Por alguma insanidade, surgiu um rumor dentro de Lumínia de que os demônios preferem atacar pessoas que falam alto e que dizem palavras de baixo calão. Diante do hábito peculiar desse suposto demônio, ele foi apelidado de Moralista.
Eu até entendo que a mãe de Laura era histérica, assim como a maioria dos desaparecidos, mas Alberto era alguém pacato.
— Tsk!
Por que estou cogitando essa ideia maluca? É claro que não faz sentido algum. Esse povo inventa um mito para cada coisa que não consegue explicar.
— É aqui, seus arrombados! — grita uma voz feminina e familiar do lado de fora.
E por falar em gritar e xingar...
Bram! A porta se abre com tanta violência que eu quase penso que é um demônio, um temor que se concretiza na figura de um ser de cabelos vermelhos, vestida com uma roupa verde, uma manta marrom sobre o ombro e uma fita vermelha a enfeitar seu pescoço.
— Professora! Que saudade! — exclama a demônia e, sem pestanejar, corre em minha direção com seus braços abertos, pronta para me agarra e me matar... de ódio. — Você é sempre tão quentinha... — Ela roça seu rosto contra o meu.

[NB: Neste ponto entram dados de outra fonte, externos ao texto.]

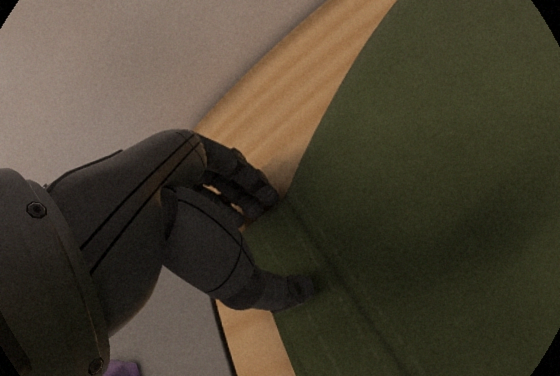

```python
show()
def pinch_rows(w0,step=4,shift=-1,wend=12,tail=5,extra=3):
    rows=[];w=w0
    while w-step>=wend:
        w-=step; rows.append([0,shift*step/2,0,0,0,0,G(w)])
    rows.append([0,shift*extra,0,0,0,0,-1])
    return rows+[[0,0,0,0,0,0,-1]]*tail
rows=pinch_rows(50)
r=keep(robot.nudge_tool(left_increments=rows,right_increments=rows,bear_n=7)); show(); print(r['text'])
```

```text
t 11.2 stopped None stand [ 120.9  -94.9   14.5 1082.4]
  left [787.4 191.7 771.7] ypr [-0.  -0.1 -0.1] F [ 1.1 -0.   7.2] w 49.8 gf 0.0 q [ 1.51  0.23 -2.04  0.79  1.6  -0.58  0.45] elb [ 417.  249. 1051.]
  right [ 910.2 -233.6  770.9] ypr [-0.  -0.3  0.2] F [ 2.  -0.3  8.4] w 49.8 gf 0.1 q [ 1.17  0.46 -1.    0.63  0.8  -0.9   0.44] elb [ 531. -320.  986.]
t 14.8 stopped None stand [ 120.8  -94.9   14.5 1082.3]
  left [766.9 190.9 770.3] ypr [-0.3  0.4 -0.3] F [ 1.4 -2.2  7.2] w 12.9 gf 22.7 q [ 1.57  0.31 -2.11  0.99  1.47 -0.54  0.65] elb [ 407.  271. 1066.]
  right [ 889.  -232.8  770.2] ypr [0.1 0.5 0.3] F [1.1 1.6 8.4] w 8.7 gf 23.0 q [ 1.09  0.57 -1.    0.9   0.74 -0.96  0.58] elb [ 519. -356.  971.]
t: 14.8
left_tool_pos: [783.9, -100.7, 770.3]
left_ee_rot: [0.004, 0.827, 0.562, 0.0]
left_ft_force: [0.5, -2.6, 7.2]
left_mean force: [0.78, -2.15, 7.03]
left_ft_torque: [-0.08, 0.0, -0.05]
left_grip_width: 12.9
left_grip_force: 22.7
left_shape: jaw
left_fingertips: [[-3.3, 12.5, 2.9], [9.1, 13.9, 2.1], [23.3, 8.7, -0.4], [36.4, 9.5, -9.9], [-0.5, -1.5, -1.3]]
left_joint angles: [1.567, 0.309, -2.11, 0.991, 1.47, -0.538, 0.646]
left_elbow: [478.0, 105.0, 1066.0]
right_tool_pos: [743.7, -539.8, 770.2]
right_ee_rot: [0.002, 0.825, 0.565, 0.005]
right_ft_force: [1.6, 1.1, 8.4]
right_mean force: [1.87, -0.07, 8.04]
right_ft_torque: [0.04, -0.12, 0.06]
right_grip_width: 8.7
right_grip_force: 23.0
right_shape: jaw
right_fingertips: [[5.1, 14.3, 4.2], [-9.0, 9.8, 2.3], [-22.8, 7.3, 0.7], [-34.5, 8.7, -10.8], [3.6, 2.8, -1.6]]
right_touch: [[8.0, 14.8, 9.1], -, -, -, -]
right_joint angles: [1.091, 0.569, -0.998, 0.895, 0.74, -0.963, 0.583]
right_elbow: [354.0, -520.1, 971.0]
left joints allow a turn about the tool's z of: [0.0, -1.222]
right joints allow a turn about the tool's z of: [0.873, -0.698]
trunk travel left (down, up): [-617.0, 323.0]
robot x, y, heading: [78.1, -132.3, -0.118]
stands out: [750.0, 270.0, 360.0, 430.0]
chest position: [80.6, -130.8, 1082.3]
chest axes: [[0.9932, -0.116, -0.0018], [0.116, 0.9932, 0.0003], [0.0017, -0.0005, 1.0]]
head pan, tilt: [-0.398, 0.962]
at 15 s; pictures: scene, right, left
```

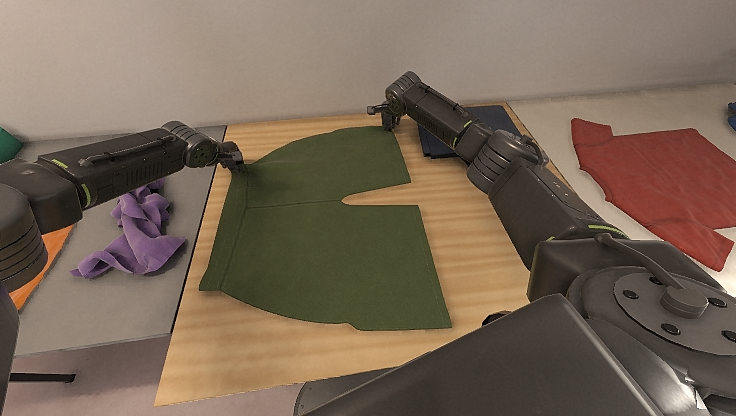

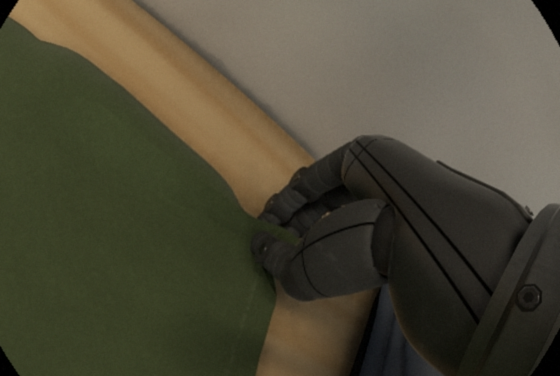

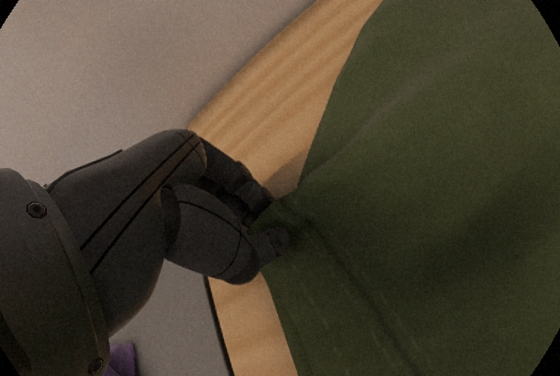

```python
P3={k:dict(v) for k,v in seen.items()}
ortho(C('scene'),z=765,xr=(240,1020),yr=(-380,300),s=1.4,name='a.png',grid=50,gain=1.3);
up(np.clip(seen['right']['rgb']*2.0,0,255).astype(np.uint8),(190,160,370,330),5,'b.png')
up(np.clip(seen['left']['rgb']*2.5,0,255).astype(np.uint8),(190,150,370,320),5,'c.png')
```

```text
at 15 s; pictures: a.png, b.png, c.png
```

— Sai do meu corpo, demônio — digo, tentando de me desvencilhar da ruiva.
Estou feliz por vê-la curada e cheia de energia, mas ela não precisa saber disso.
— Não diga isso, Srta. Cintia. Seja legal comigo!
Enquanto sou atacada pelo ser demoníaco, outras pessoas entram na pousada. — Me solte, Alienor. Eu preciso atender os clientes... — só depois de dizer, percebo que há alguém que conheço entre eles. — Srta. Verônica? — pergunto.
— Boa tarde, Srta. Cintia — ela responde e acena com a mão discretamente, com um sorriso acanhado no rosto.
— Ah! É verdade, vocês já se conhecem — aduz Alienor e me solta de seus braços para me agarrar pela mão e me puxar até eles. — Venha cá, professora, que te apresentarei aos amigos que fizemos.
Amigos? Desde quando Alienor possui amigos?
— Essa aqui é a Kali — aduz a ruiva. — Ela é uma lumen selvagem que capturamos no meio da floresta.
— O quê?! — exclama a jovem garota, cujo rosto pálido logo fica tão vermelho quanto os cabelos de Alienor.
— Nossa, que garotinha linda você é — comento, ao passo que me aproximo mais de seus olhos esverdeados e das sardinhas de seu rosto. — Você não é muito jovem para sair da sua cidade?
Kali abre a boca para responder, mas é interrompida pela ruiva: — Ela tem quase sua idade, Srta. Cintia. Não é incrível? Olha a pele dela. Aink!
Dou um peteleco na cabeça de Alienor. Já havia me esquecido como que era relaxante isso.
— Não ligue para a Alienor, quanto mais você a ignorar, mais felizes as duas serão.
— Professora, não a ensine a fazer maldades comigo...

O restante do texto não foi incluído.